糖質制限レシピの上手な献立の作り方

【ヘルシーな調理のコツとは?】

同じ食材でも、調理法によってエネルギーは変わります。エネルギーを抑えられる調理方法は「茹でる」「蒸す」「網で焼く」の3つ。

続いて、「生で食べる」「煮る」「フライパンで焼く」「炒める」「揚げる」となります。炒め物を作るときは、より油の量が抑えれるフッ素樹脂加工のフライパンを使いましょう。自炊が大変という人は品数を減らして、ボリュームを増やすなどの工夫も!

【調味料1つで無限に広がる味】

醤油や塩、マヨネーズなどをベースに、カレー粉・ブラックペッパーなどの香辛料、青じそ・ごまなどの薬味を加えてみましょう。煮物もだしをしっかりととれば、調味料を減らしても旨味・甘味を十分に味わえます。

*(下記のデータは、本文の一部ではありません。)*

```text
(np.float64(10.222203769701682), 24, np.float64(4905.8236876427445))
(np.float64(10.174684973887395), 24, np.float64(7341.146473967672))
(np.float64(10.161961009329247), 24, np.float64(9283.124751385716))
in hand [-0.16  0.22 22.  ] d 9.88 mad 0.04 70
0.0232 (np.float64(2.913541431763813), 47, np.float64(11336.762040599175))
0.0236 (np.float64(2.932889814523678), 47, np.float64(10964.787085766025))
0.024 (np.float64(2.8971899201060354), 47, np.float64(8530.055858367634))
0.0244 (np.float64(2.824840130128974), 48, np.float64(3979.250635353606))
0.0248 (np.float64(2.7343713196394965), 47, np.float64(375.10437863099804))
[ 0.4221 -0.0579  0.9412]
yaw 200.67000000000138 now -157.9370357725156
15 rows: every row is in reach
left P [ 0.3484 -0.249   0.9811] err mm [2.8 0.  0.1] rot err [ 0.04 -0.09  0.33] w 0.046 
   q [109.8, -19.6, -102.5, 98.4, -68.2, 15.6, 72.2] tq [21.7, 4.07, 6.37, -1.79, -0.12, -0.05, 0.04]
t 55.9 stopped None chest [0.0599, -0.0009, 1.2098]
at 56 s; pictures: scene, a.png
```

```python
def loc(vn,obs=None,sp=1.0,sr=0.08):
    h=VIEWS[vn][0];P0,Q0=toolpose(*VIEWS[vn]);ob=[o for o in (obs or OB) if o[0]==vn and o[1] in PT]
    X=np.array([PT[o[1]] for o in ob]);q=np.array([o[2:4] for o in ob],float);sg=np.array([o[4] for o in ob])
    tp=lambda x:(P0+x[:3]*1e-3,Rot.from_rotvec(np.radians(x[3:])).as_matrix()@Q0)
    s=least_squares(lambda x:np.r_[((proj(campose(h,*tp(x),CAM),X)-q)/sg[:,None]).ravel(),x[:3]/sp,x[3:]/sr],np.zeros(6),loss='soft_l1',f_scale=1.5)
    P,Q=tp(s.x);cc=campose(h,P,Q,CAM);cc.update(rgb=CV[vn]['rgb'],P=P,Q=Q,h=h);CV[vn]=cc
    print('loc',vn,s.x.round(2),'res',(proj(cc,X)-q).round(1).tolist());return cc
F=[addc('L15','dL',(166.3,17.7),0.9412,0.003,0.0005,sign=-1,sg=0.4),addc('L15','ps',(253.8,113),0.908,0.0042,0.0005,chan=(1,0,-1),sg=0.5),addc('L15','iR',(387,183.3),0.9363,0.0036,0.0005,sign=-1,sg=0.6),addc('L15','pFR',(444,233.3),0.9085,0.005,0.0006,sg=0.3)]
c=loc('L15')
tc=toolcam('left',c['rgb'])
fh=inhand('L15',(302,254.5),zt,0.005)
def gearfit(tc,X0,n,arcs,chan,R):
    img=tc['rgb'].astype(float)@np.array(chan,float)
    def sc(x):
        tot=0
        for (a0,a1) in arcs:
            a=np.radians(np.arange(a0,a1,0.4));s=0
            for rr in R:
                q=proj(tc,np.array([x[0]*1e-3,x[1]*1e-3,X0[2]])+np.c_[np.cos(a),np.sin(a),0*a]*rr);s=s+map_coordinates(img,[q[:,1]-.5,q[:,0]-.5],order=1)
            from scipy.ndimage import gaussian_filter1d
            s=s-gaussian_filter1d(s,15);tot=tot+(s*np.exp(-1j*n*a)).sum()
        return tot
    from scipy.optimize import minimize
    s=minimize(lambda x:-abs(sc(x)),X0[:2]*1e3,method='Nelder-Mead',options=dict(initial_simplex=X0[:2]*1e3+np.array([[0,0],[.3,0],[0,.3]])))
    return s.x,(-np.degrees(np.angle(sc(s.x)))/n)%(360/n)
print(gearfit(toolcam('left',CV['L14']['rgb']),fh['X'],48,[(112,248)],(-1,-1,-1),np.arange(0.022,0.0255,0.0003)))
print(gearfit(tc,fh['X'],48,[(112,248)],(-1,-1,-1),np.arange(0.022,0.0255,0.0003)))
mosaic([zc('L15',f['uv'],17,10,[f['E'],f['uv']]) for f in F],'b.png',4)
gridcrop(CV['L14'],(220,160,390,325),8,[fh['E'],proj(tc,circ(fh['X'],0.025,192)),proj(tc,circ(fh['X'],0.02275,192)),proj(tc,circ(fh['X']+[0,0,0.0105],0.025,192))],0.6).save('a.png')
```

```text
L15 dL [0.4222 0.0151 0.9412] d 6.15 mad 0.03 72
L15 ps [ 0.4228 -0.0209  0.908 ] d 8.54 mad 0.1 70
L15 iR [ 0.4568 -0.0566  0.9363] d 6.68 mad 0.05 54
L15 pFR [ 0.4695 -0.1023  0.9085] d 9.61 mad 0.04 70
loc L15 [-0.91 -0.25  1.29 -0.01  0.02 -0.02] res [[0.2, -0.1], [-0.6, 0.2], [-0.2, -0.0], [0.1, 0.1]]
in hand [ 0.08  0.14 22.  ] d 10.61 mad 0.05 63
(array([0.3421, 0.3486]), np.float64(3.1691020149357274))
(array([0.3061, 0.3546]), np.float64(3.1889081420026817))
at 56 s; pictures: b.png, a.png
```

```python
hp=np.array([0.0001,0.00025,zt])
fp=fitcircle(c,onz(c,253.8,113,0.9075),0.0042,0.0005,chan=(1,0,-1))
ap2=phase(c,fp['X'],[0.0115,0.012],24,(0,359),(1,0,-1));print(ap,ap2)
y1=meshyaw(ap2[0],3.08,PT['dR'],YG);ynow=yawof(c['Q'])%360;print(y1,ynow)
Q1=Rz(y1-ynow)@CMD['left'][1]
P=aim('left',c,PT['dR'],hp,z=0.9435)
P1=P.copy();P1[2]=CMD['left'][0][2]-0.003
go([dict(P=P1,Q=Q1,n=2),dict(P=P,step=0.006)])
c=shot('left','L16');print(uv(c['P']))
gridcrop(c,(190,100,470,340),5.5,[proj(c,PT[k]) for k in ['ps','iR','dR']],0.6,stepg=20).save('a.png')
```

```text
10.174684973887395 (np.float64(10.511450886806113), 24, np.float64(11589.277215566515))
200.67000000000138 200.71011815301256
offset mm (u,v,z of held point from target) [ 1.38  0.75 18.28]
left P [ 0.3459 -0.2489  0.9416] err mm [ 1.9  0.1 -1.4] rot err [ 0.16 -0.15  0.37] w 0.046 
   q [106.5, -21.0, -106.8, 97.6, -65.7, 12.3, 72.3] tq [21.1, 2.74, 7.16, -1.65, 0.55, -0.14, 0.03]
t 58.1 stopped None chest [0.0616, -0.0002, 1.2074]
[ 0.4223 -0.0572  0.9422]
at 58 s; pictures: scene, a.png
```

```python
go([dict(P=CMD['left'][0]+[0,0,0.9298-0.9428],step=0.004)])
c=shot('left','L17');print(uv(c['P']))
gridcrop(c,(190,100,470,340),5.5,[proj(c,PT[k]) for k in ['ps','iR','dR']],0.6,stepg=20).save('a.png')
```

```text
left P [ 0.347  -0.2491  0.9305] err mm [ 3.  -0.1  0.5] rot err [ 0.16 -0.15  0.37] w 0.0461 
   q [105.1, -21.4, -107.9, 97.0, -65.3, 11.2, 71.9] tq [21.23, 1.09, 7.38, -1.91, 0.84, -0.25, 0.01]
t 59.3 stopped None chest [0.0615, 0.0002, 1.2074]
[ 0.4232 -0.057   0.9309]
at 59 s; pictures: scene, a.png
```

ごま油で風味をアップさせたり、オリーブ油で爽やかさを引き出したり組み合わせは自由自在!自分好みの味付けを楽しみながら、探すことも自炊を続けるコツになります。

Point .1  調味料選びのコツを知ろう

糖質多め:みりん・ケチャップ・ソースなど

糖質少なめ:塩・胡椒・バター・マヨネーズなど

Point .2  楽しみながら自分好みを探す

ベースの味:天然塩・ハーブソルト・酢・醤油など

パンチを効かせる:からし・わさび・粒マスタードなど

旨味をプラス:焼き海苔・鰹節・炒りごまなど

例えば

→水炊きに味噌をプラスで味噌鍋に!

→野菜炒めに豆板醤をプラスで少し辛めな野菜炒めに!

【まとめ】

調味料一つで味に変化をつけることで無限に味が広がります。今日は〇〇と〇〇を加えて・・・など、楽しく考えながら献立を考えることができますね!